Visions of all the starving artists who must have died of consumption flash through my mind. I’m stepping out into the street, shivering in the cold as feathery flakes drift to the ground, when a sound behind me grabs my attention. I turn to find Sinclaire standing just outside the glass doors on the sidewalk with my coat folded over one arm.

“You forgot this.”

A laugh, so insistent I can’t even try to hold it back, bubbles up and forces its way past my lips. She grins at me and rolls her eyes, proffering the pea coat to me. “Mom spotted it and I knew you’d be cold.”

“Yeah.” I step forward to take it from her, gratefully slipping my arms in. “I was already thinking about losing a toe to frost bite.”
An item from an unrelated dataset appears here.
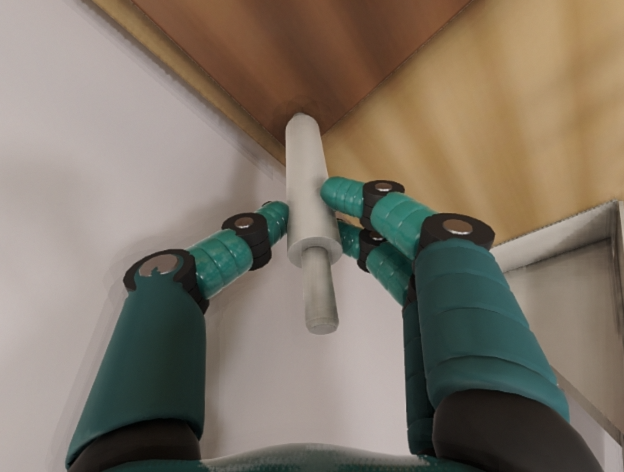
She tips her head back, meeting my eyes, and her smile softens, melts out here in the cold. Snowflakes fall like sprinkled sugar, stark against her smooth skin and dark hair. I press one frosty knuckle to the curve of her cheek.

“I know you think

it’s crazy,” I say, my voice hoarse in the frigid air and with earnest feeling. “But I want to see you again. I don’t believe we found each other like this just to let go.”

She bites her bottom lip, shivers and wraps her arms around herself. After a moment, she nods, seeming to reach a decision. Whether it’ll be to kick me to the subway or give me another shot, I don’t know. But then she takes my hand, her fingers icy and twined with mine. She nods toward the apartment building.
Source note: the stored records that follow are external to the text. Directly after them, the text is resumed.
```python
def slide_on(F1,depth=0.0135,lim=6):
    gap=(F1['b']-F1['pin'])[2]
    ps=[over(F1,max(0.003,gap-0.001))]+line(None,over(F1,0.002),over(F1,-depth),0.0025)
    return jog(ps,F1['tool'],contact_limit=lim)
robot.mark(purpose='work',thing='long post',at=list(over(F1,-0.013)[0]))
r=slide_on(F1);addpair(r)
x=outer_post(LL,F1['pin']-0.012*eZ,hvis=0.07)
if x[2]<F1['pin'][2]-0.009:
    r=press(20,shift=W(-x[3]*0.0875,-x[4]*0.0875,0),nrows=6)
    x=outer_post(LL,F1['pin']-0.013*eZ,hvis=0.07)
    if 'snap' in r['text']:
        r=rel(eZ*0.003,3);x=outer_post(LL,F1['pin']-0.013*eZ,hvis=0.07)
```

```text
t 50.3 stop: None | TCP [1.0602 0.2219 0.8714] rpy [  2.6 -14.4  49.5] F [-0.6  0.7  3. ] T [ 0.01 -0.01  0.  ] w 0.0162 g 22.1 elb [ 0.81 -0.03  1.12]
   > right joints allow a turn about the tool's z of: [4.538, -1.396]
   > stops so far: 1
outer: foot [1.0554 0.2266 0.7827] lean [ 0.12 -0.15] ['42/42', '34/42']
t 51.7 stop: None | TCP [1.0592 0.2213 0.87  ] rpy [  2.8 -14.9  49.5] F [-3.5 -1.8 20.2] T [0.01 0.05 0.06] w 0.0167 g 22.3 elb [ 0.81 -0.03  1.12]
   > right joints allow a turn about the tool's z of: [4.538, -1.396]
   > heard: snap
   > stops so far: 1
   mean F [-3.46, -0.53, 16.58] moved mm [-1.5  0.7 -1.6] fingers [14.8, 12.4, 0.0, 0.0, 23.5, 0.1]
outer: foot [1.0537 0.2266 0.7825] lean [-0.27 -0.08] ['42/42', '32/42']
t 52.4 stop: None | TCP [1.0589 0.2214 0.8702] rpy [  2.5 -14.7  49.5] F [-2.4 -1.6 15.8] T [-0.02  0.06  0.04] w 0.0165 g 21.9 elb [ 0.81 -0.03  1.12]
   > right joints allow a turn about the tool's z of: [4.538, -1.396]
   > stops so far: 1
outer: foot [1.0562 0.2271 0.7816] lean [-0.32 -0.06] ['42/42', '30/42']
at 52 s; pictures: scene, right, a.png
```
“You didn’t get your tiramisu.” Her eyes lower to the snow-flecked sidewalk and there’s almost something shy in the way she can’t bring herself to look at me. “Why don’t you come up for dessert?”

Pleasure buzzes through me. This is more than I would have hoped or asked for.

“And your parents?” I ask, letting her lead me back inside through the revolving doors. “What do you want to tell them?”

Her laugh is roguish and bold, and the girl on an adventure, on a mission, the one I met that first night is back, smiling at me over her shoulder as we enter the elevator. “Oh, we’ll think of something.”